I had originally scheduled a Megabus out of London for a Tuesday, but come 1am in the early hours of my departure date and I start puking for hours.
Of course being sick with a cough and sore throat and indecisive snot and exhaustion wasn’t enough – I had to get food poisoning. I think I woke up the whole house with my dry heaving and at that point I realized there was no way I’d be getting up at 8 in the morning. Apparently my flatmate Connie came down to try to wake me, thinking I’d accidentally slept through my bus, and couldn’t get me up shaking my leg and calling my name.
I spent the whole day in my sleeping bag, not eating but also somehow enjoying my sick day because it meant I got to spend another day with my flat – if any of you are reading this, thanks for the vitamin water and plethora of donated medicine.
I managed to get out of bed Wednesday morning and catch my bus to Paris and eventually to an airbnb I would be sharing with Josh and Jess, two Australian friends whom I’d met in Greece and met up with again in Croatia.
After a couple of hours chilling in the apartment, the three of us went to meet up for falafels with my English friend Lily who I’d met over the summer. It was surprising to see a falafel pita at such a steep price – €8 – but the place was really good and I couldn’t finish the falafel due to my still-weak stomach. The dinner was enough of an event for me after a long day of travel and after days of being sick, so we called it a night early.
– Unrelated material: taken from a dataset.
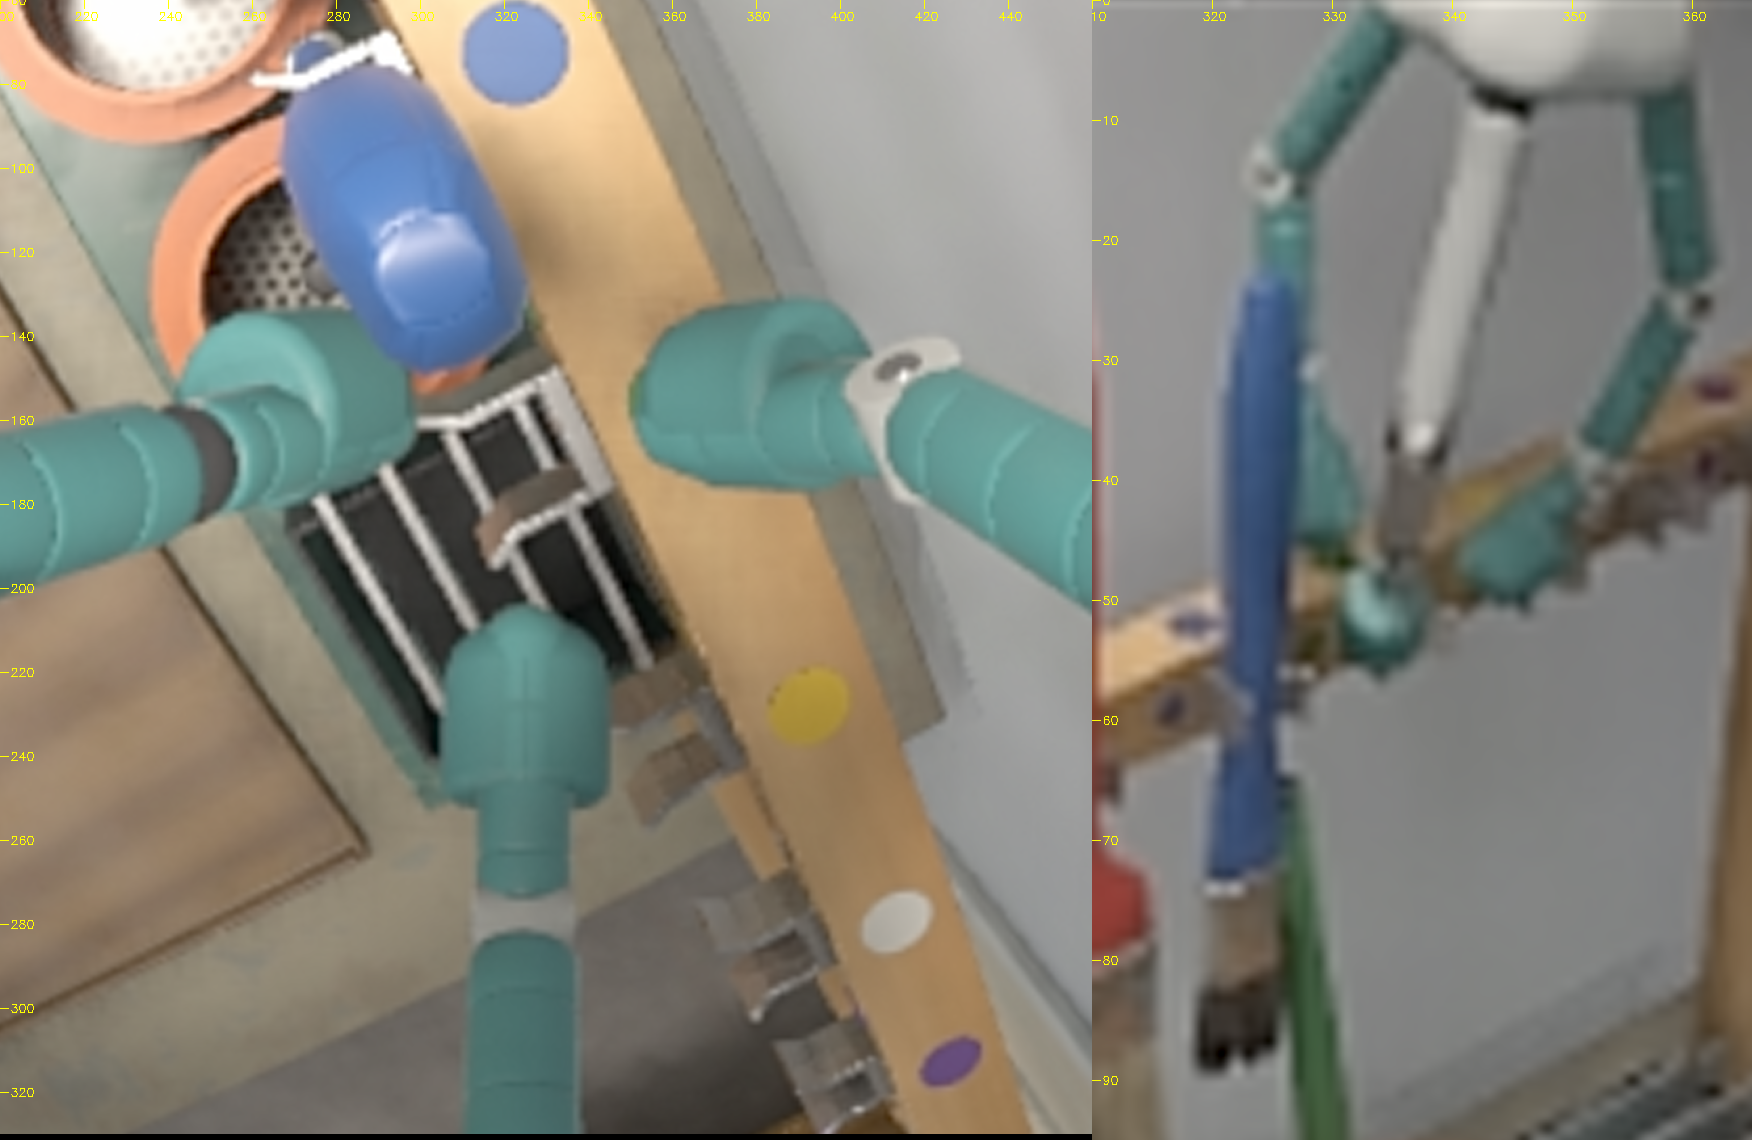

The next day started out lazy, as I needed a lot of sleep those days. We all watched our respective television series – me catching the new episode of American Horror Story not too long after airing back home. We finally made it out of the apartment in the early afternoon to do some sightseeing. We walked to the Pont de l’Archevêché (the love lock bridge) and along the Seine for a while before heading to grab macarons at Laduree, at which point the walking had gotten to me and I needed to head home and sleep. My exhaustion was getting worse by the day, which is always a drag when you want to take advantage of the city you’re in.
After hours of napping and rest, Josh and Jess came home with a baguette and some cheese for dinner. I still couldn’t eat very much but knew I’d need something in my stomach since we were going to meet up with Lily to go to my favorite bar in the world, Chez Georges, which is a cool enough joint for me to write a separate post about it.
Josh and Jess were supposed to leave for Barcelona the next day, Friday, and I was going to store my bag in the train station until I could bring it to a friend from Northwestern’s apartment. We exhaustedly made our way to the train station (we had stayed out until probably 3am and had to check out before 10) and waited for nearly an hour at the ticket counter, where all tickets to Barcelona were sold out until the next day. We spent another hour in the train station trying to find accommodation for the night and then made our way to a cheap hotel to drop off our stuff.
At this point, I had started to feel so sick and exhausted (our night at Chez Georges definitely did not help) that I decided that I needed to see a doctor. We spent an hour and a half waiting in a walk-in clinic to hear what I already knew: “you need to be on antibiotics.” Of course I can’t just walk to the store and pick those up without a prescription, which my dad usually writes for colds and the like, and my dad couldn’t write one for Europe. Ironically, the last time I was in Paris, I had to go to a doctor and ended up with antibiotics.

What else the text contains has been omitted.